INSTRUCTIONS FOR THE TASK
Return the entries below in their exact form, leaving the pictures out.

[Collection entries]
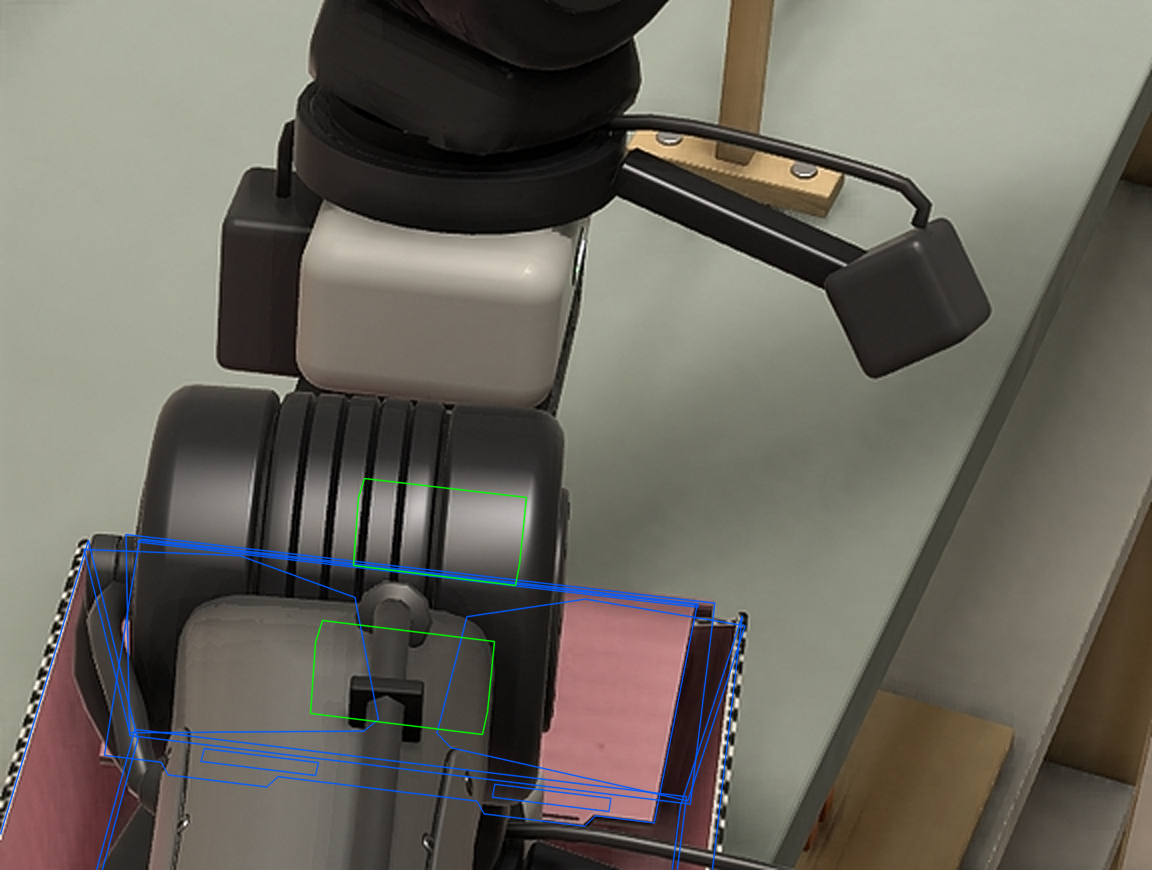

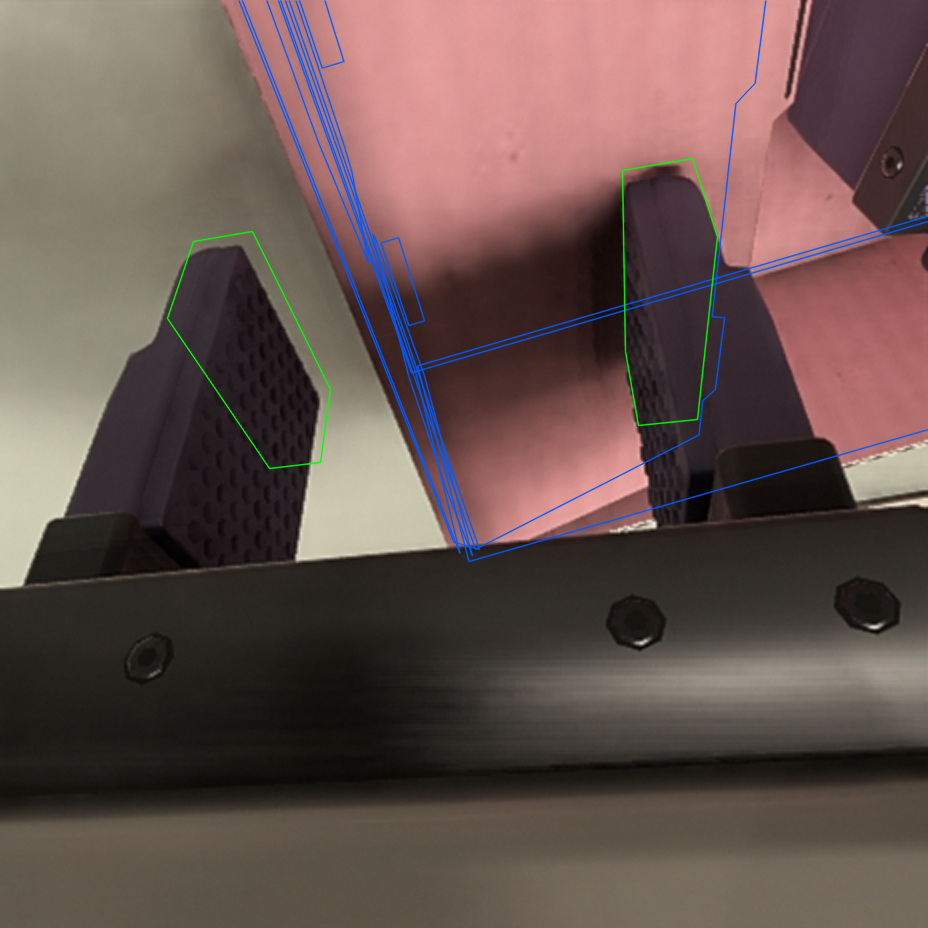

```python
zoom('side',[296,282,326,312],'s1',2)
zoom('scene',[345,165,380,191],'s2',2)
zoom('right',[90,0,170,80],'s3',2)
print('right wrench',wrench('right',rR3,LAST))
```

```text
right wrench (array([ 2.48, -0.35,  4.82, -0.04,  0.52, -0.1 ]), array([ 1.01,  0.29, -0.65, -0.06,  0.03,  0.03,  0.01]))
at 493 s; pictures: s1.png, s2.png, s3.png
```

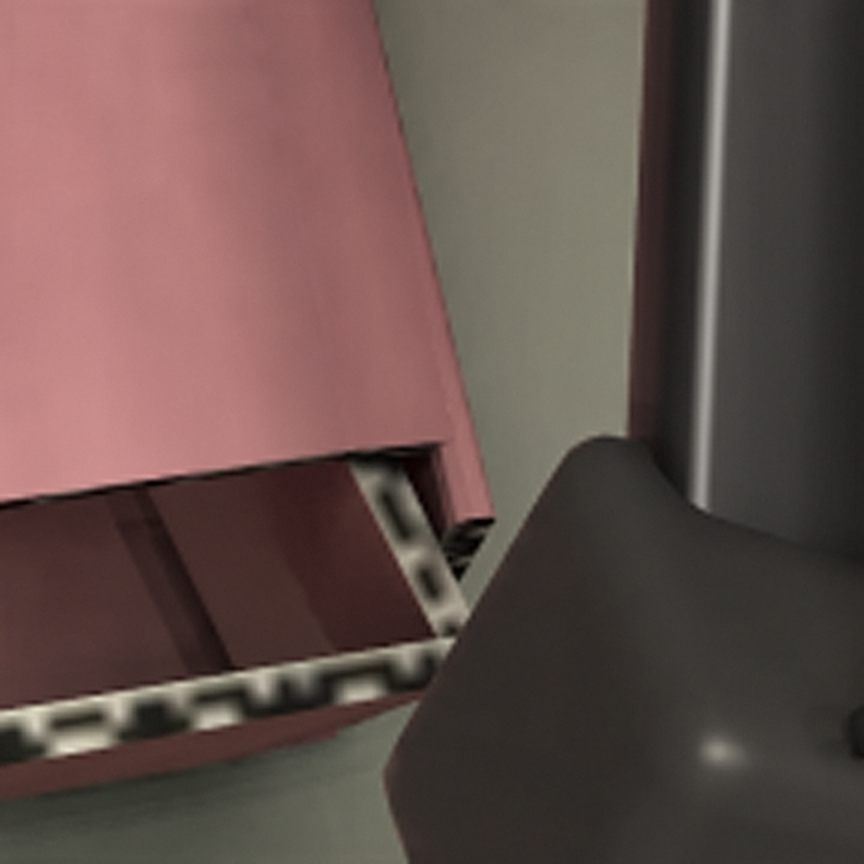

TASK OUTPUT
```python
zoom('side',[296,282,326,312],'s1',2)
zoom('scene',[345,165,380,191],'s2',2)
zoom('right',[90,0,170,80],'s3',2)
print('right wrench',wrench('right',rR3,LAST))
```

```text
right wrench (array([ 2.48, -0.35,  4.82, -0.04,  0.52, -0.1 ]), array([ 1.01,  0.29, -0.65, -0.06,  0.03,  0.03,  0.01]))
at 493 s; pictures: s1.png, s2.png, s3.png
```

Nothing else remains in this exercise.